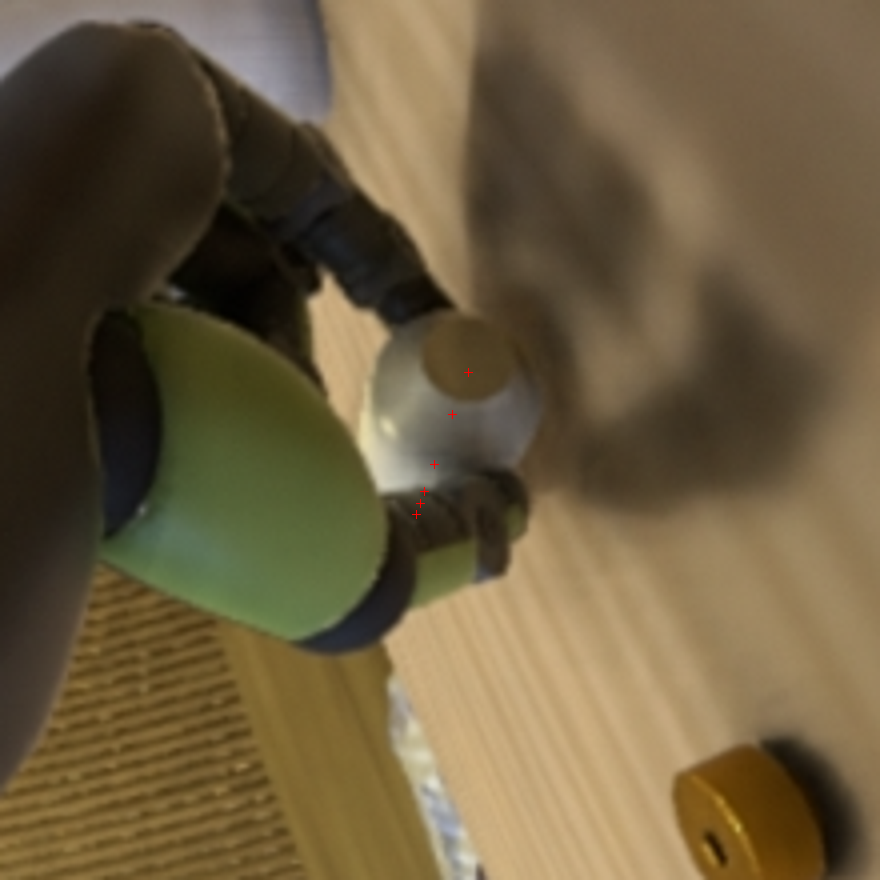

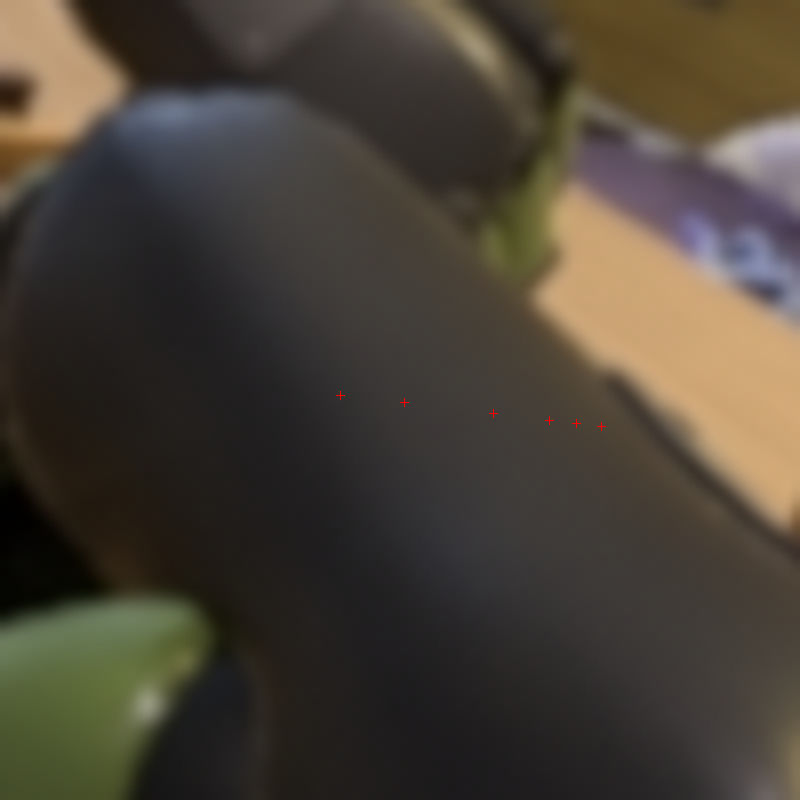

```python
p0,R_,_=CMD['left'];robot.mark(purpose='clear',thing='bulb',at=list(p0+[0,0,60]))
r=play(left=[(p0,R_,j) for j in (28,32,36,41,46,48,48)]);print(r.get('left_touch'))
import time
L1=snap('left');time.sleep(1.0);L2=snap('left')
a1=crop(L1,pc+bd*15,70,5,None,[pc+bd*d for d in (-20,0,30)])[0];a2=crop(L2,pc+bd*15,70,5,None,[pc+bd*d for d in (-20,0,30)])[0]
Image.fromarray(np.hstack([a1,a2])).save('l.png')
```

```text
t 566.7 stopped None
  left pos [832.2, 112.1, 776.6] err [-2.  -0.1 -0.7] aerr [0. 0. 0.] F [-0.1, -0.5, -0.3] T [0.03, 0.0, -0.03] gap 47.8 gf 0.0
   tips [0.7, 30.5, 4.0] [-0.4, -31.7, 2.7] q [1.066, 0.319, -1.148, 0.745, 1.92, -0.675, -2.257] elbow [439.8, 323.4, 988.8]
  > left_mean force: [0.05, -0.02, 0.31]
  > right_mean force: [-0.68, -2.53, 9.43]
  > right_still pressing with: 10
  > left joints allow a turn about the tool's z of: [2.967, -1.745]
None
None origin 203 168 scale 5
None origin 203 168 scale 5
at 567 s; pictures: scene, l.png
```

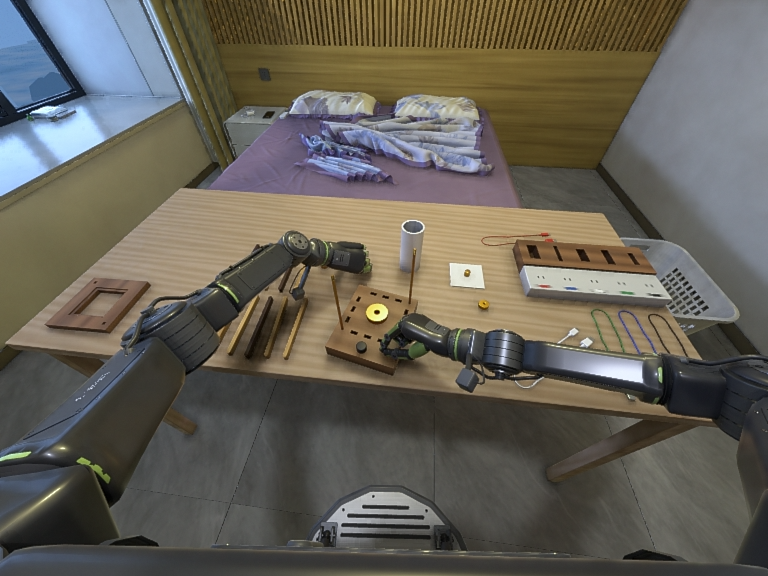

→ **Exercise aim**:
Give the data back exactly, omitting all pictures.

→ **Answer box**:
```python
p0,R_,_=CMD['left'];robot.mark(purpose='clear',thing='bulb',at=list(p0+[0,0,60]))
r=play(left=[(p0,R_,j) for j in (28,32,36,41,46,48,48)]);print(r.get('left_touch'))
import time
L1=snap('left');time.sleep(1.0);L2=snap('left')
a1=crop(L1,pc+bd*15,70,5,None,[pc+bd*d for d in (-20,0,30)])[0];a2=crop(L2,pc+bd*15,70,5,None,[pc+bd*d for d in (-20,0,30)])[0]
Image.fromarray(np.hstack([a1,a2])).save('l.png')
```

```text
t 566.7 stopped None
  left pos [832.2, 112.1, 776.6] err [-2.  -0.1 -0.7] aerr [0. 0. 0.] F [-0.1, -0.5, -0.3] T [0.03, 0.0, -0.03] gap 47.8 gf 0.0
   tips [0.7, 30.5, 4.0] [-0.4, -31.7, 2.7] q [1.066, 0.319, -1.148, 0.745, 1.92, -0.675, -2.257] elbow [439.8, 323.4, 988.8]
  > left_mean force: [0.05, -0.02, 0.31]
  > right_mean force: [-0.68, -2.53, 9.43]
  > right_still pressing with: 10
  > left joints allow a turn about the tool's z of: [2.967, -1.745]
None
None origin 203 168 scale 5
None origin 203 168 scale 5
at 567 s; pictures: scene, l.png
```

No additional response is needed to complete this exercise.